Trump's decree sets a shot clock for the Team Telecom committee to complete its review process. The committee must complete any initial review within 120 days after the AG determines an applicant’s responses to questions and information requests are complete. Any secondary assessment must be completed within 90 days after the committee decides it’s needed. The committee can extend a review timeline if an applicant fails to respond to requests for additional information, or recommend the FCC “dismiss the application without prejudice.”

This formalizes the committee’s ability to request information from applicants. It requires the national intelligence director “produce a written assessment of any threat to national security interests of the United States posed by granting the application or maintaining the license.” The committee can recommend the FCC condition an application’s approval on “compliance with any mitigation measures in order to mitigate a risk to the national security or law enforcement interests.” The committee would monitor mitigation steps.

Pai said Trump’s order allows the FCC to “move forward to conclude” the proposed rulemaking. That rulemaking proposes a 90-day time frame for executive branch review, with a 90-day extension in “rare circumstances.” The order establishes “a process that will allow the Executive Branch to provide its expert input to the FCC in a timely manner,” Pai said. “As we demonstrated last year in rejecting the China Mobile application” the FCC “will not hesitate to act to protect our networks from foreign threats. At the same time, we welcome beneficial investment in our networks and believe that this Executive Order will allow us to process such applications more quickly.”

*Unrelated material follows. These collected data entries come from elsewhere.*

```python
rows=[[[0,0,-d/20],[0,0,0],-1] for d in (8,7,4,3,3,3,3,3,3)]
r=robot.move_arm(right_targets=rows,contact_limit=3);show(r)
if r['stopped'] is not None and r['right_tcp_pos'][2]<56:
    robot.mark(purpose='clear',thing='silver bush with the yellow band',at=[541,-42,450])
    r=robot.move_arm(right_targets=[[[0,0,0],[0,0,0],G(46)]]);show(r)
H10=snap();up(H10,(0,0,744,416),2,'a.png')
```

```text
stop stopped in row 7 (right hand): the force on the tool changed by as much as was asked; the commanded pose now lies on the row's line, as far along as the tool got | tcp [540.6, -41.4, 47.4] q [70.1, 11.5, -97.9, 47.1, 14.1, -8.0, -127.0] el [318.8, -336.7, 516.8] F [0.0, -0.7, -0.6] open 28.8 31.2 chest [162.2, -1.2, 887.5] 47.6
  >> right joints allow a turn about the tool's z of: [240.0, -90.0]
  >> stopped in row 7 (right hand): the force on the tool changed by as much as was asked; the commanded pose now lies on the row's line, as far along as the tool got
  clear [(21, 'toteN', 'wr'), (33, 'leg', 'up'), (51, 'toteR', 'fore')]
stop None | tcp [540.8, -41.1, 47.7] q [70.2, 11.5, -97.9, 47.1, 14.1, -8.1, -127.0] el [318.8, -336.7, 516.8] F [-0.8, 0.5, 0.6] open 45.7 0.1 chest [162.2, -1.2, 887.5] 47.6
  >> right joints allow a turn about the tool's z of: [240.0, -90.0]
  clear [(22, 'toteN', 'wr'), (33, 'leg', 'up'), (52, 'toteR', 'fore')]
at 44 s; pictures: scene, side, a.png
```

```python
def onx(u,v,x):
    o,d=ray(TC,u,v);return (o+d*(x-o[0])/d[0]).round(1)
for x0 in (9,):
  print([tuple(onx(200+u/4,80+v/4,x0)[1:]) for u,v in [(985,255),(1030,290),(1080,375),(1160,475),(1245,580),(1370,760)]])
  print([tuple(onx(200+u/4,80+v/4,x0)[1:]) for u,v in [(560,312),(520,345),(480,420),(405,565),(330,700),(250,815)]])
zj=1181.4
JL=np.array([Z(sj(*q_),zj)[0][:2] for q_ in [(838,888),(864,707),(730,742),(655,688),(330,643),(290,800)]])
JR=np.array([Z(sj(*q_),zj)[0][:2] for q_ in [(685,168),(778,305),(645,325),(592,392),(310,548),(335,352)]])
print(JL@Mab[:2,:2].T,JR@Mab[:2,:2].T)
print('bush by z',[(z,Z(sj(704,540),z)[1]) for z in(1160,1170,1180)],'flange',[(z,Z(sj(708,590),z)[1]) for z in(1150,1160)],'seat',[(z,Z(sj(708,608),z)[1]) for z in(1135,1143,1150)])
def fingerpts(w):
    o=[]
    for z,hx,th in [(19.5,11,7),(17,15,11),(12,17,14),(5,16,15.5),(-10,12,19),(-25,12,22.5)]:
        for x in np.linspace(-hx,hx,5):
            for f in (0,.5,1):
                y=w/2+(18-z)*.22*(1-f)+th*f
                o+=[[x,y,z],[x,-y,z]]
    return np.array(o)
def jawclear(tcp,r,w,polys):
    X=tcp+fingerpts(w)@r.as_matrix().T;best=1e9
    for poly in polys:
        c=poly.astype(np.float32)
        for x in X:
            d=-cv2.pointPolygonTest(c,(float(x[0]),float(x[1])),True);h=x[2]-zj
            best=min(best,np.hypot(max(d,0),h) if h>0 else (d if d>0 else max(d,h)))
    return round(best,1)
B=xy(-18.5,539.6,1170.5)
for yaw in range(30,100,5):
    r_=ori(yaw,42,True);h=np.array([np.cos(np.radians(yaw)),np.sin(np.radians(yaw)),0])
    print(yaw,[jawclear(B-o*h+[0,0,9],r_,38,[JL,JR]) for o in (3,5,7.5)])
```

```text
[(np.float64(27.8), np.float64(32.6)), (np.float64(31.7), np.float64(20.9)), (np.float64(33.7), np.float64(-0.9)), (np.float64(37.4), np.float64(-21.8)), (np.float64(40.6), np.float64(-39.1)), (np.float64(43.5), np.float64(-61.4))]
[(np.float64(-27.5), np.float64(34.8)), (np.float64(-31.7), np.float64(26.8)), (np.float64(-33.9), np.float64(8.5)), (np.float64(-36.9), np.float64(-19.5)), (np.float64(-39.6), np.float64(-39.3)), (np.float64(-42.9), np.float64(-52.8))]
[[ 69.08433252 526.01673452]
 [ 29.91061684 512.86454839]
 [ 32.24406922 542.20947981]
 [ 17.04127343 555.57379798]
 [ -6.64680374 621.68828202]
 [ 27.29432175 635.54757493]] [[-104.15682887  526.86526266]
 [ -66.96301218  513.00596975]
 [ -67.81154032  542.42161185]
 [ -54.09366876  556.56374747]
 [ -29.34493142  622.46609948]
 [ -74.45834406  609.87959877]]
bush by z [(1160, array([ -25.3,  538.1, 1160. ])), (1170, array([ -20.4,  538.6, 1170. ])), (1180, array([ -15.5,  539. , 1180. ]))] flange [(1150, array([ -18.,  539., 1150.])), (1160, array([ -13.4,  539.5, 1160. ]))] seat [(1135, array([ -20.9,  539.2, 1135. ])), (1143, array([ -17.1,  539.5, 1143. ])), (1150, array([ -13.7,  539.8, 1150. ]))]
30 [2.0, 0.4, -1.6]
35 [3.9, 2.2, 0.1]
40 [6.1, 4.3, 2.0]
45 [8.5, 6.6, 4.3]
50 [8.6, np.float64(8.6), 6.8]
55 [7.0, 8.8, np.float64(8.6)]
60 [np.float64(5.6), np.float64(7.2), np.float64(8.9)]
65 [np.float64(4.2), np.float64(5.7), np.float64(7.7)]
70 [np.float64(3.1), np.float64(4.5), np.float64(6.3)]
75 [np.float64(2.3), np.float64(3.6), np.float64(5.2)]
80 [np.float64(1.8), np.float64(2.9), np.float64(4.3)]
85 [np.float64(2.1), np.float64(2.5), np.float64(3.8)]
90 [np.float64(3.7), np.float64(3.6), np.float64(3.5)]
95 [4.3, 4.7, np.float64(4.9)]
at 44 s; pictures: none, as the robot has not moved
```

Wiley Rein telecom and internet governance lawyer David Gross said in an interview that he believes Trump’s order will ensure “greater clarity” and a “better process” for Team Telecom reviews, which will give investors “more certainty going forward” about foreign investment in the U.S. telecom sector. Team Telecom traditionally had a more “ad hoc” approach to advising the FCC, generally with no time frame and a “fairly flexible process,” Gross said. The order will “provide much clearer roles” for the executive branch to make FCC recommendations, he said.

Brookings Institution Senior Fellow Blair Levin said in an interview that he questions the extent to which the EO changes the process. “Team Telecom’s worked very well,” so it’s unclear an order was needed now, he said: “I don’t see an inherent problem with [the EO]. I just don’t know what problem it solves.